Thursday, September 14, 2006

You Can Thank Me Later

Sometimes I feel like I see movies so you don't have to. That's not to say that School for Scoundrels is soooo bad. But considering it's directed and co-written by the guy who did Old School and features a cast including Billy Bob Thornton, Sarah Silverman, David Cross, and Jon Heder, it's a bit of a disappointment that it's not terribly good. Heder plays Roger, a timid traffic cop who enrolls in a confidence class taught by Dr. P (Thornton). Roger's attitude changes so much that Dr. P engages Roger in a game of one-upmanship to see who can win the affection of Amanda (Jacinda Barrett — yes, her again), a woman who lives in Roger's building who he has a crush on. Anyway, the film has a couple good laughs and it's nice to see Heder playing a person, not a character, but other than that, ehhhhh. School for Scoundrels gets a C. It's out on September 29. Don't bother.


Wednesday, September 13, 2006

Kissing Summer Roberts

Michael, the character Zach Braff plays in The Last Kiss, has a pretty sweet life, and he knows it. He's got a good job, great friends, and a beautiful girlfriend named Jenna (Jacinda Barrett) who loves him and who is carrying their child. But Jenna wants to get married and buy a house, so Michael is getting antsy and nervous about the way his life is not just inching but sprinting toward more responsibility. Wasn't it just yesterday that he was a twentysomething and didn't have a care in the world? Now Michael is about to turn 30 and adulthood responsibilities await.

So really, it's no surprise when the young, carefree and beautiful Kim (Rachel Bilson) crosses Michael's path at a wedding and expresses strong interest in, ahem, getting to know him better, and Michael is tempted to stray. Will he go through with it? C'mon, people, what do you think? It's SUMMER FRICKIN' ROBERTS! If I was Michael, I would go with her in a shot. No question. Whoo boy. I likes me some Summer Roberts. A dowdier, pregnant Jacinda Barrett doesn't even compare.

Anyway, this is the quarter-life crisis that makes up the central plot of The Last Kiss and I have to say, I enjoyed the movie. There's a bit about it I could relate to, and it almost concerned me that I identified with Michael too much in the sense that I could see myself falter too when faced with a choice of responsibility vs doing what's more attractive. (No, this does not mean I have a pregnant girlfriend.) The acting is good across the board, and the various stories all ring true.

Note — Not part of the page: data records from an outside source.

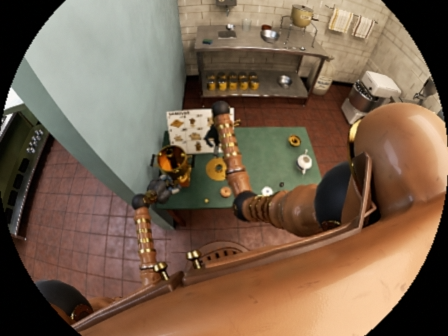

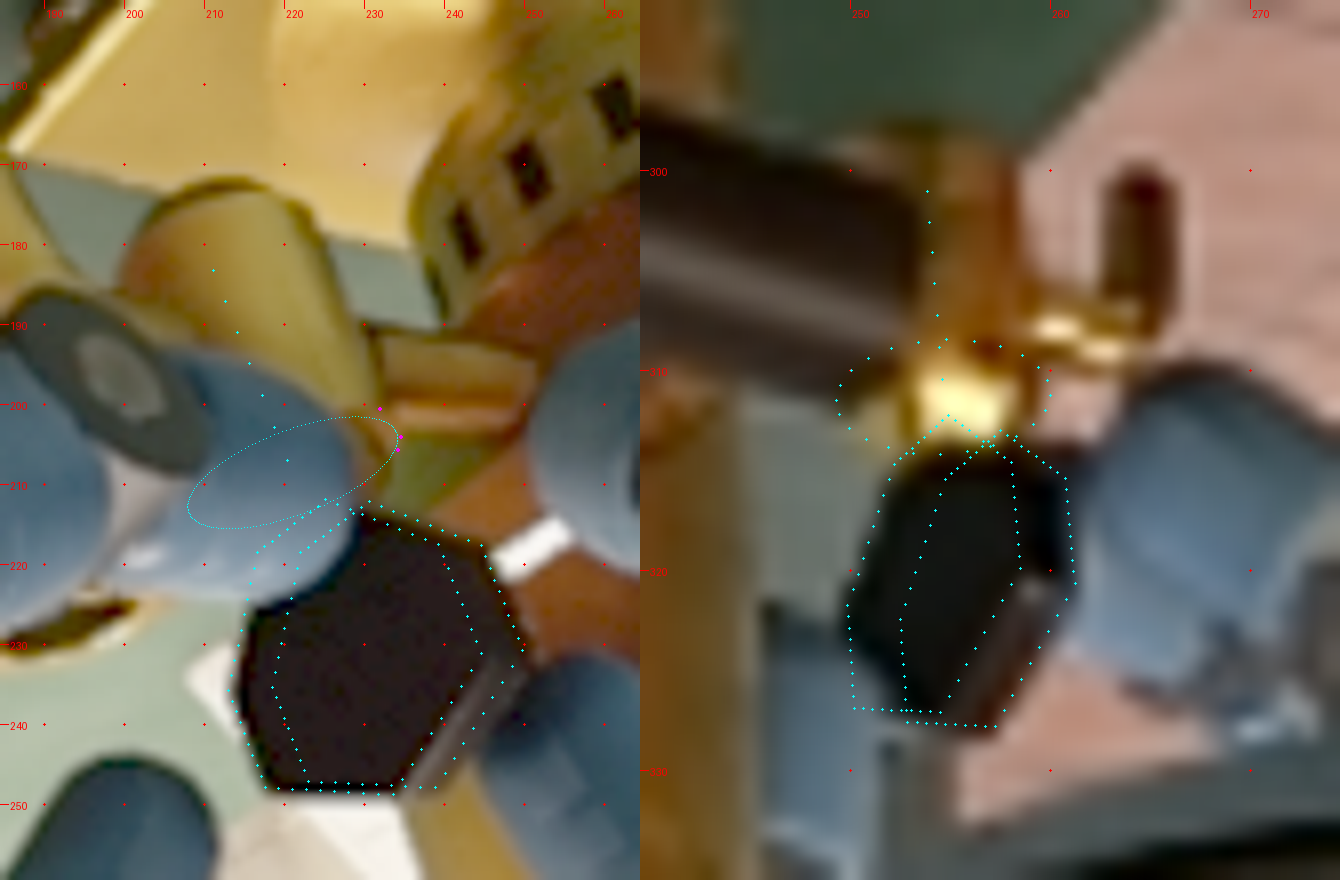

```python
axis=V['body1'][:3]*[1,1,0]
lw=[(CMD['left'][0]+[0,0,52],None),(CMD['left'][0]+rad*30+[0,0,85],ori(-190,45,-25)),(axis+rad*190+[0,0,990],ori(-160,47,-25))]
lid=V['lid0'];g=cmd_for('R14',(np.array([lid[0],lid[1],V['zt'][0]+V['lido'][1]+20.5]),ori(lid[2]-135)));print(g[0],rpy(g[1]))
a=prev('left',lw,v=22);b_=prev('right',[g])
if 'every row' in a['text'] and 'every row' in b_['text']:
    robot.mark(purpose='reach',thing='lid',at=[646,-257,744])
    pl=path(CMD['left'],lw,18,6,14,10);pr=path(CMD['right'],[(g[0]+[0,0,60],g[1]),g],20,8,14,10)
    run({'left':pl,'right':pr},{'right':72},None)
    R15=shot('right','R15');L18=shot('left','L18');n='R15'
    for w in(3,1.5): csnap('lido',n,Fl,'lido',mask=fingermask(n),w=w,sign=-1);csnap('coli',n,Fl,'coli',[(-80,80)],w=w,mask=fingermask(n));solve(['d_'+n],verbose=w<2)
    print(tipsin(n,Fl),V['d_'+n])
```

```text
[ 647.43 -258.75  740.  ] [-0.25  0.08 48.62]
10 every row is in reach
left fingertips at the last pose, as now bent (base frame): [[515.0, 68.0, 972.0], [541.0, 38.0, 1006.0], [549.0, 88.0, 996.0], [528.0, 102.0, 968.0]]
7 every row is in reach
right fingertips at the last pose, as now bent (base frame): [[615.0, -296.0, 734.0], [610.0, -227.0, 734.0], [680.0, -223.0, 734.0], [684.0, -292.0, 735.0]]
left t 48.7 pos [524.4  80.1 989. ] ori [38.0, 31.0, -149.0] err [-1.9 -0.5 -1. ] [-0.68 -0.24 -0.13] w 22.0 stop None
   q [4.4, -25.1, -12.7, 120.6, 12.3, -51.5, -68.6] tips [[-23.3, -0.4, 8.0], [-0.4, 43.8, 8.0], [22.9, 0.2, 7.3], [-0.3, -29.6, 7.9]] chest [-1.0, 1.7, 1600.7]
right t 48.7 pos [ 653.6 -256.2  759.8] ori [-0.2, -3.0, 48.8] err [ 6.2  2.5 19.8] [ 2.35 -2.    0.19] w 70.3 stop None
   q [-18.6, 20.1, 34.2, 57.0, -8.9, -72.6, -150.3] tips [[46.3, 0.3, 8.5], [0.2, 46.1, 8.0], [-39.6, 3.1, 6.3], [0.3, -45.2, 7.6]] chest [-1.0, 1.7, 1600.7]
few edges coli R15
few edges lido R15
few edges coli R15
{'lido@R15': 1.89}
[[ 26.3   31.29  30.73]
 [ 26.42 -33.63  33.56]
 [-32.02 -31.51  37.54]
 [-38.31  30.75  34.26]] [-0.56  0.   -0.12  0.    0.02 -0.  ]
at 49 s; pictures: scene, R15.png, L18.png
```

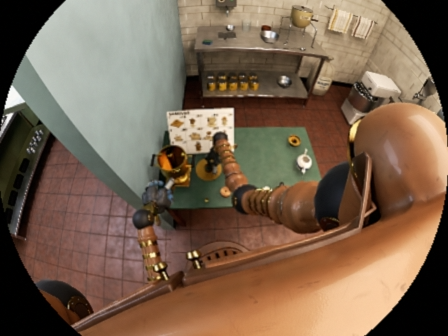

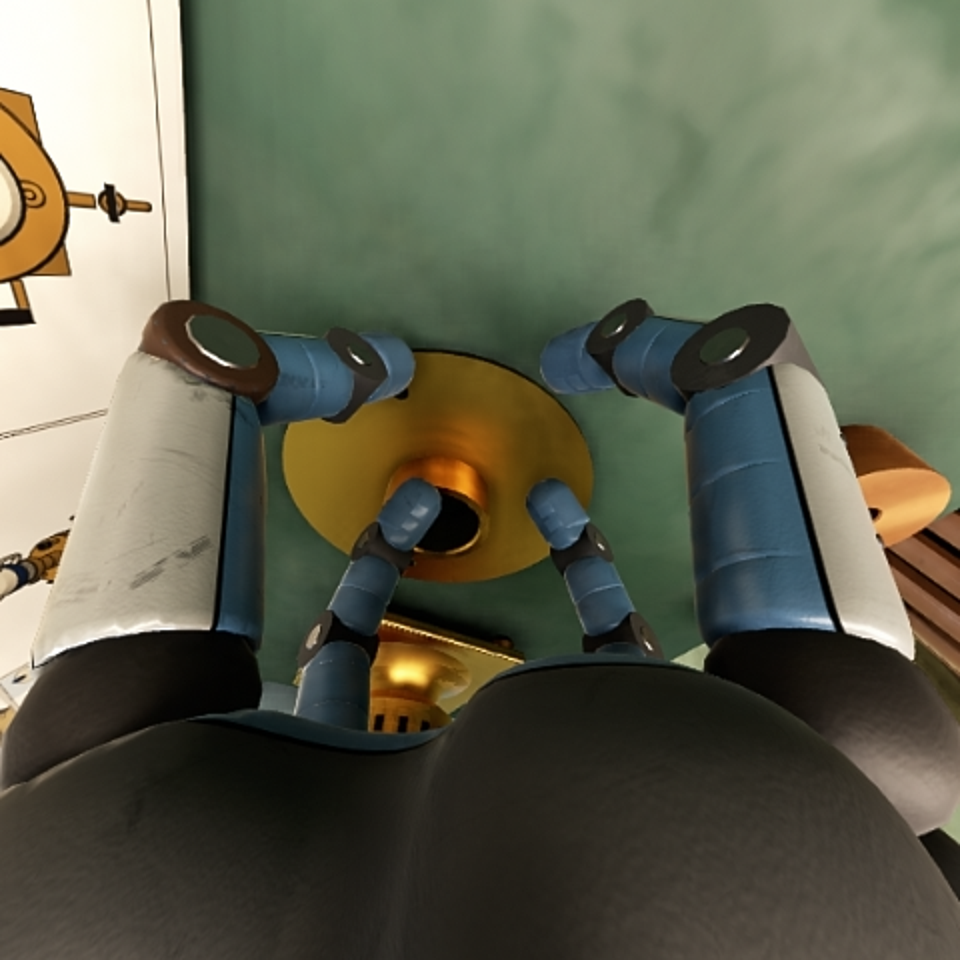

I know it's unfair, but it's hard to watch The Last Kiss without thinking of Garden State, which also featured a small town story, a similarly introspective lead character played by Zach Braff and a younger love interest. The Last Kiss is a good movie, but Garden State is more entertaining, longer-lasting and has a better soundtrack. I almost hate to make the comparison, but I can't help it. So in the end, I'm giving The Last Kiss a strong B+.

Incidentally, I saw The Last Kiss Tuesday night when it was shown as part of the Boston Film Festival. Director, Ghost star and fellow Brandeis alumnus Tony Goldwyn was there and he answered questions after the film. It's always cool to get a filmmaker's insights into the movie you've just watched, and Goldwyn shared some good stories about the ending that almost was and how this American film differs from the Italian one it's based on. Goldwyn also indicated that when the movie was initially being cast, Rachel McAdams was to play Jenna. I think I'd have preferred that casting because, among other reasons, it would have made the central conflict more believable. As it is, Bilson vs Barrett isn't too hard a choice.


Tuesday, September 12, 2006

Good Eats

I know I've already posted two things today, but I just had to rave about my lunch. Went with JPP to a new place (for me, anyway) called Sam LaGrassa's, where JPP said I would have the best sandwich ever. Boy, was he ever right. I had a basic roast beef sammidge, with mayo and lettuce, and damn was this good. The meat was warm, the bread tasty, there was just the right amount of mayo and lettuce, and the entire thing (on an Italian roll) was exactly the right size to fill me up without a side accompaniment (though it did come with a pickle). Yum. It cost me $8 just for the sandwich, but it was totally worth it. You know how seriously I take my daily lunch, and this place just moved to upper echelon of my list of favorite places. Sam's is in Downtown Crossing on Province Street, around the corner from City Sports and across the street from The Littlest Bar. If you work in the area, I highly recommend it.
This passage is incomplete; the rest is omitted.